Exactly how did they save it at Apple if they shipped it? And possibly sold it? Something is fishy here. If I was contacted by Apple about having purchased the billionth device I would probably hold out for a lot of money -- perhaps auction it. Of course Apple could have been sly about it and told the customer only that there was some sort of issue with it and offered an upgraded replacement which the person could have jumped on.
Every unit they produce has a serial number so they don't have to ship it and then get it back as an afterthought. The wording is just mixed up because he's trying to say two things in the same sentence - they have produced 1 billion iPhones and they kept the 1 billionth unit and they have also received orders totalling over 1 billion orders.
Their suppliers have as many as 500,000 employees and it's not that they necessarily assemble full iPhones in an hour. A single iPhone could take 8 hours to put together but if they have 500,000 people working for 8 hours, they can put together that many.
At least we know they haven't hit a supply chain limit yet.
It's possible they've even outsold Samsung in unit volume. Samsung is projecting 34% profit drop and they sell between 60-85 million units in a quarter. They report their earnings for the last quarter tomorrow but they call it Q4 2014, which matches to Apple's Q1 2015. Last year, Apple's Q1 2014 was 51m iPhones and Samsung's Q4 2013 was 82m. Apple is now at 74m and Samsung is projecting a huge profit drop but not entirely due to smartphones.
For Apple to ship more units than (or even just coming close to) Samsung at a higher price point shows that the subsidies help counter the product being more expensive. Apple must be getting close to the full handset prices from carriers to make $74.6b who then sell the devices on contracts and recoup that plus additional profit over the contract period. iPads and Macs aren't subsidised by carriers so they don't benefit from this.
"On Nov. 22, we shipped our one billionth iOS device," Cook said. "It was a space-gray 64GB iPhone 6 Plus, which we've saved here at Apple."
Exactly how did they save it at Apple if they shipped it? And possibly sold it? Something is fishy here. If I was contacted by Apple about having purchased the billionth device I would probably hold out for a lot of money -- perhaps auction it. Of course Apple could have been sly about it and told the customer only that there was some sort of issue with it and offered an upgraded replacement which the person could have jumped on.
One easy solution is they shipped it to an Apple Store and corporate Apple just bought it back.
"On Nov. 22, we shipped our one billionth iOS device," Cook said. "It was a space-gray 64GB iPhone 6 Plus, which we've saved here at Apple."
Exactly how did they save it at Apple if they shipped it? And possibly sold it? Something is fishy here. If I was contacted by Apple about having purchased the billionth device I would probably hold out for a lot of money -- perhaps auction it.
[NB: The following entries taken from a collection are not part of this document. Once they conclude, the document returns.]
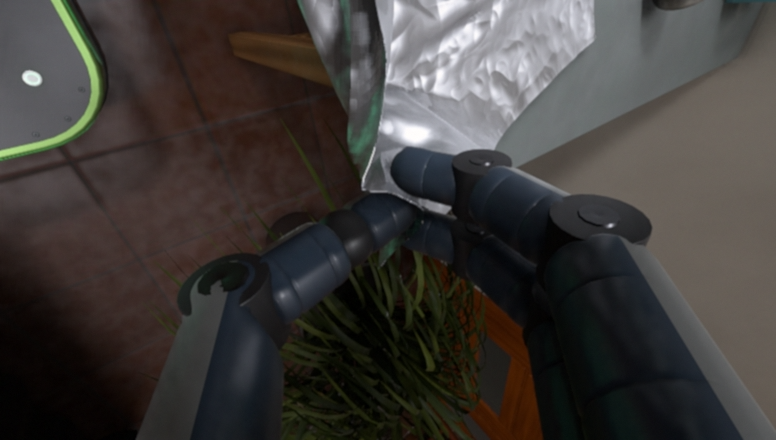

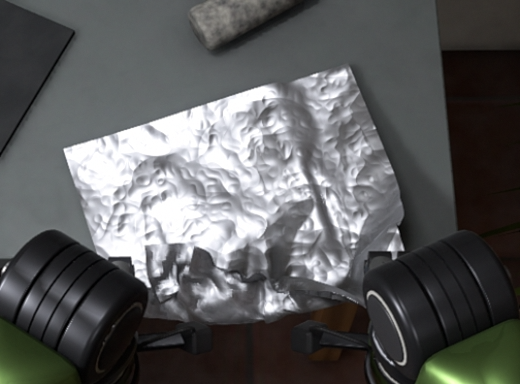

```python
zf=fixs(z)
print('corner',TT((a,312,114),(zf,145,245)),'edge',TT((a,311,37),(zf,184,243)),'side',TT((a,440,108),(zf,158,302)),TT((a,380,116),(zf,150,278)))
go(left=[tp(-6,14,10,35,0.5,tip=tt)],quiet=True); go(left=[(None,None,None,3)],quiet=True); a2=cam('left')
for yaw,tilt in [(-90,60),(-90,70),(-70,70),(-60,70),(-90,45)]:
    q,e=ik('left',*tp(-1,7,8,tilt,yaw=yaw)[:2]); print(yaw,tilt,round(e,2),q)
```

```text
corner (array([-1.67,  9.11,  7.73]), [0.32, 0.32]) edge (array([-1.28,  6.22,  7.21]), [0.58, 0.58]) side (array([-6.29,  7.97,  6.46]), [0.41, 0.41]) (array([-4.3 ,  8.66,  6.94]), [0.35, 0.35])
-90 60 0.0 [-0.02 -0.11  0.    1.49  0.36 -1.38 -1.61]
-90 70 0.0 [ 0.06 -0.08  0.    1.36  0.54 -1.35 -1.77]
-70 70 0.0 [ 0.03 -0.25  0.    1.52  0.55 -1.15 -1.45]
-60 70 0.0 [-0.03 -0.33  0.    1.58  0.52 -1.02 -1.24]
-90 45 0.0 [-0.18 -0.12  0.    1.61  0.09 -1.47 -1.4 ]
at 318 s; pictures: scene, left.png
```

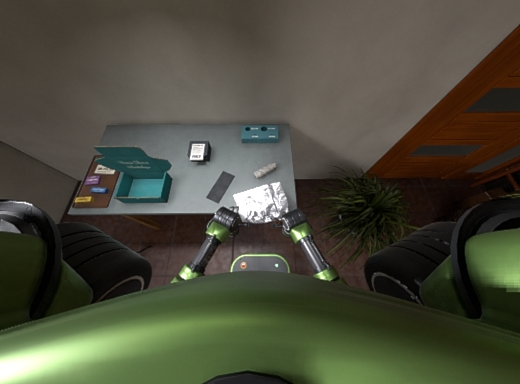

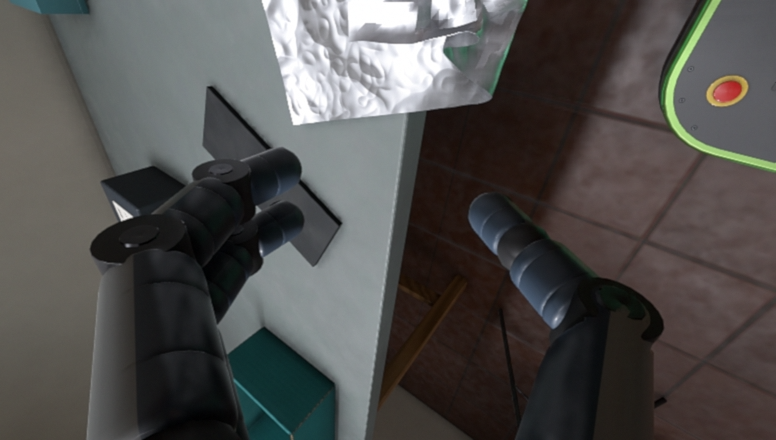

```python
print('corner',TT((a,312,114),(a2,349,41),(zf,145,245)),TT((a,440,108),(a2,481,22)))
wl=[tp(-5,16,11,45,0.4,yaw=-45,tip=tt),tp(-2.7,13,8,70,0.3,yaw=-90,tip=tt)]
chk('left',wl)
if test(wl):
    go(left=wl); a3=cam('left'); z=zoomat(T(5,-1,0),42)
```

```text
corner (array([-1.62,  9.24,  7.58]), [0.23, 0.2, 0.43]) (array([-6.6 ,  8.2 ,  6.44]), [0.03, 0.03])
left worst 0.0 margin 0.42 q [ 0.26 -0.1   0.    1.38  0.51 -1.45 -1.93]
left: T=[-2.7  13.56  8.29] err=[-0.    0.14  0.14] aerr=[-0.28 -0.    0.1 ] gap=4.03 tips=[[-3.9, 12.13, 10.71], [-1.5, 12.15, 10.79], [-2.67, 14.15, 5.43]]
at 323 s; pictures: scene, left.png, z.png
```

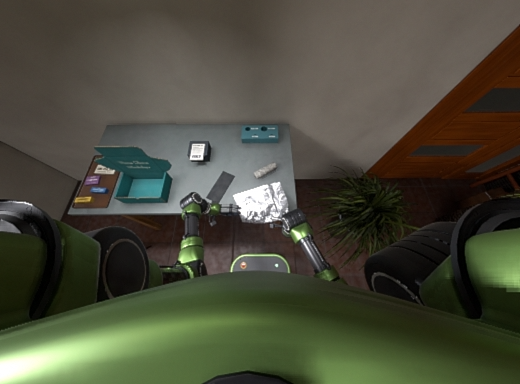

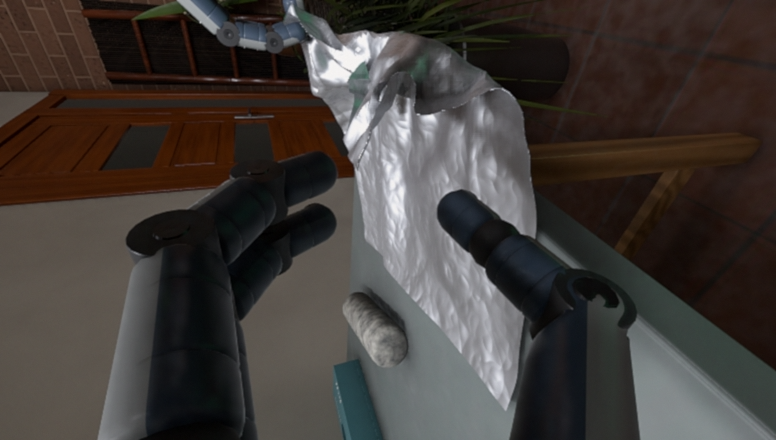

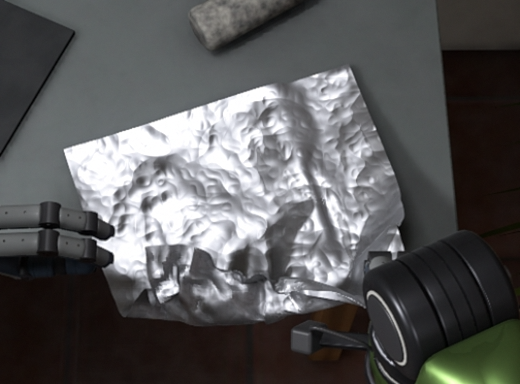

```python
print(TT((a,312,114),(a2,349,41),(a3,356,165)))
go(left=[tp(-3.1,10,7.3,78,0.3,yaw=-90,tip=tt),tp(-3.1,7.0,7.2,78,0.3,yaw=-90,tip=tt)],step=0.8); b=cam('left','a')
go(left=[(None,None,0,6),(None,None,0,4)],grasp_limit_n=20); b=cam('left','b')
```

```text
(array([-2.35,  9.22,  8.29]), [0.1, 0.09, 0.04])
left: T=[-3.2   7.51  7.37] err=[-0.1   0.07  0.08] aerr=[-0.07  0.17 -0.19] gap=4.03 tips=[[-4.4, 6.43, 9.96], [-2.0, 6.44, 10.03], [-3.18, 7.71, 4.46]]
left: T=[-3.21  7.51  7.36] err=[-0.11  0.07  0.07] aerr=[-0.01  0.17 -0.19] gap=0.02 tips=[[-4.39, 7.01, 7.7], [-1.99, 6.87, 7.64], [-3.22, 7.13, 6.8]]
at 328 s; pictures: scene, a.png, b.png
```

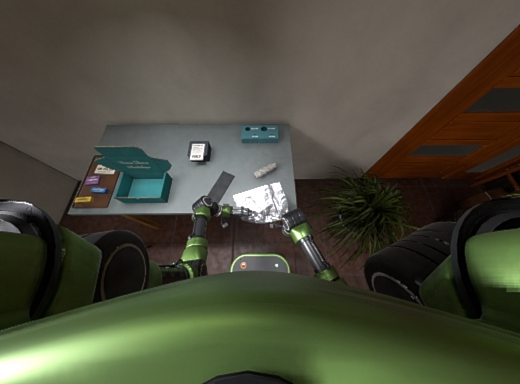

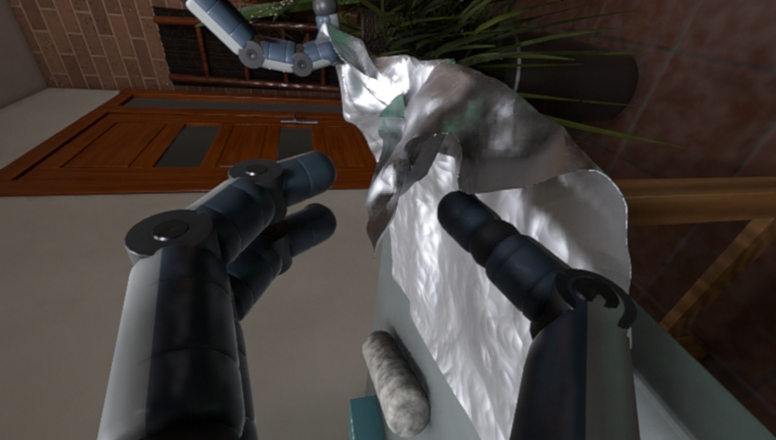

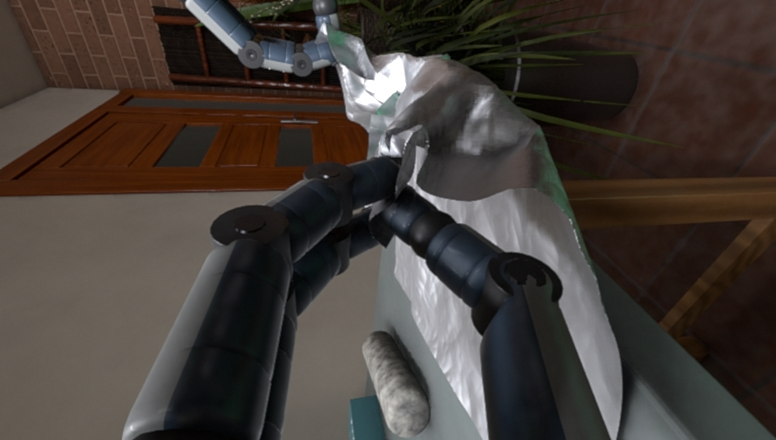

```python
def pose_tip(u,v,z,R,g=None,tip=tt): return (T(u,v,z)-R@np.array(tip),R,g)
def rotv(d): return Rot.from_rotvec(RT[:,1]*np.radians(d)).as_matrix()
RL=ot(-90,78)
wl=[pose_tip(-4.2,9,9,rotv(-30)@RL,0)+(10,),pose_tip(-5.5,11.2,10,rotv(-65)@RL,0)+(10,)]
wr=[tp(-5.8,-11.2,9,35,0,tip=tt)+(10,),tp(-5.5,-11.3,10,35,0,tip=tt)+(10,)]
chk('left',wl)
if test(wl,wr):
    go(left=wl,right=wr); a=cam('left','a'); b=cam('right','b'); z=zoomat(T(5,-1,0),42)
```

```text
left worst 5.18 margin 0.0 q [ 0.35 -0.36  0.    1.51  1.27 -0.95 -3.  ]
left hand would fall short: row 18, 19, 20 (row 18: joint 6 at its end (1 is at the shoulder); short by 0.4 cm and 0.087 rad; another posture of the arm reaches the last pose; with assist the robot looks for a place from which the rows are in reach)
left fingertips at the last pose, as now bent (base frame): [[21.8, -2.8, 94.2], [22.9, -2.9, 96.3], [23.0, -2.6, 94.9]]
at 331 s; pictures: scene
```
Of course Apple could have been sly about it and told the customer only that there was some sort of issue with it and offered an upgraded replacement which the person could have jumped on.
Shipped doesn't mean sold. They could have pre-empted the paying customer in the queue and written it out as an internal engineering or PR sample unit.
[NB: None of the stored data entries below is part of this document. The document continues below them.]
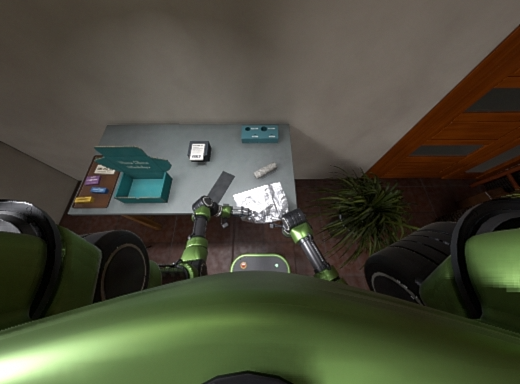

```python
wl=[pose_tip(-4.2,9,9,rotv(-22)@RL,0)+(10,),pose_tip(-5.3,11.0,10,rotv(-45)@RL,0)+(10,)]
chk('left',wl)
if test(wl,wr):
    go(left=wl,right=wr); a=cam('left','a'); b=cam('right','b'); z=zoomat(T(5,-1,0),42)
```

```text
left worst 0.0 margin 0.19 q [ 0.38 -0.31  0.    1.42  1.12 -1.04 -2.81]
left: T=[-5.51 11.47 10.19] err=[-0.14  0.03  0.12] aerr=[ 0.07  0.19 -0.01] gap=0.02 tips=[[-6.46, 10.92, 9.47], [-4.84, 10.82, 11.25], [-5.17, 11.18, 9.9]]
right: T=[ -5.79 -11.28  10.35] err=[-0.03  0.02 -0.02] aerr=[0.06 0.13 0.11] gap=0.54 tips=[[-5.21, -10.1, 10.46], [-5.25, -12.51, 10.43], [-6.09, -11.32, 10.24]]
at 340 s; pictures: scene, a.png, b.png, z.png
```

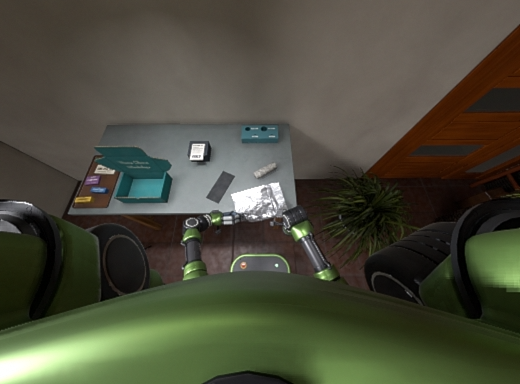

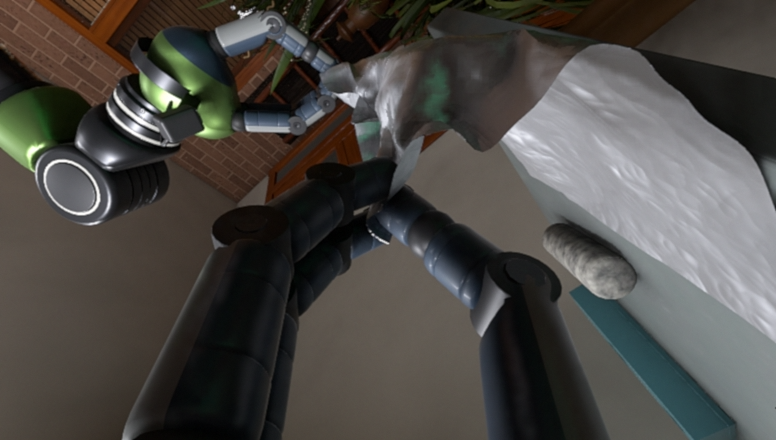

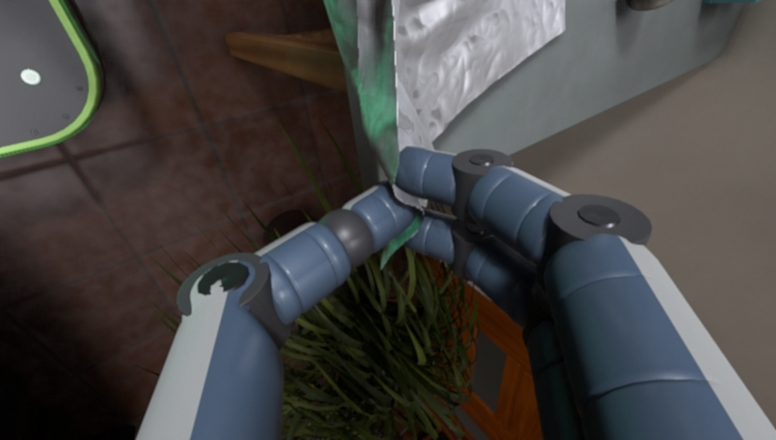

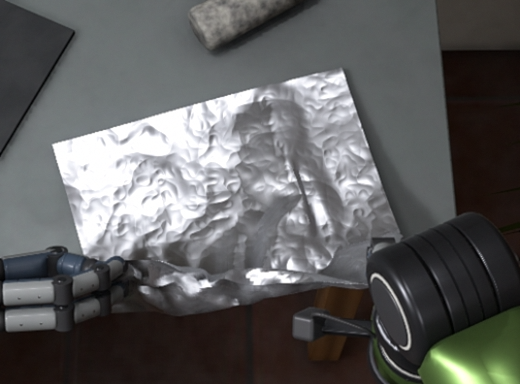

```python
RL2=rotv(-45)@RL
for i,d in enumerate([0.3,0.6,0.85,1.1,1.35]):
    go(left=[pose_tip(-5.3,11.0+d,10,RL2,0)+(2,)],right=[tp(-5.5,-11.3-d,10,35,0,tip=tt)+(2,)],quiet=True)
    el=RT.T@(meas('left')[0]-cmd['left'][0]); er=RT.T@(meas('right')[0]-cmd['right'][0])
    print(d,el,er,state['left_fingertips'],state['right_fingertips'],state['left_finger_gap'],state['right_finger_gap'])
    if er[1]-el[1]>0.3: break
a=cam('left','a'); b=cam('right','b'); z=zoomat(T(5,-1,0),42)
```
Of course, they can't record any revenue from the transaction but it's still the billionth iOS device shipped, even if it ends up on Phil Schiller's desk instead of some consumer's doorstop in Guangzhou, Paris, or El Paso.
Remember, Apple has oversight into their supply chain. They can say that the billionth device checked into Apple inventory (from their manufacturing partners) is automatically a house sample. It's not like Apple assigns a specific MAC address to a consumer upon online ordering. You get what they send to you (the model with the right specifications matching your order), not a specific device. It could have been built five weeks ago or five days ago.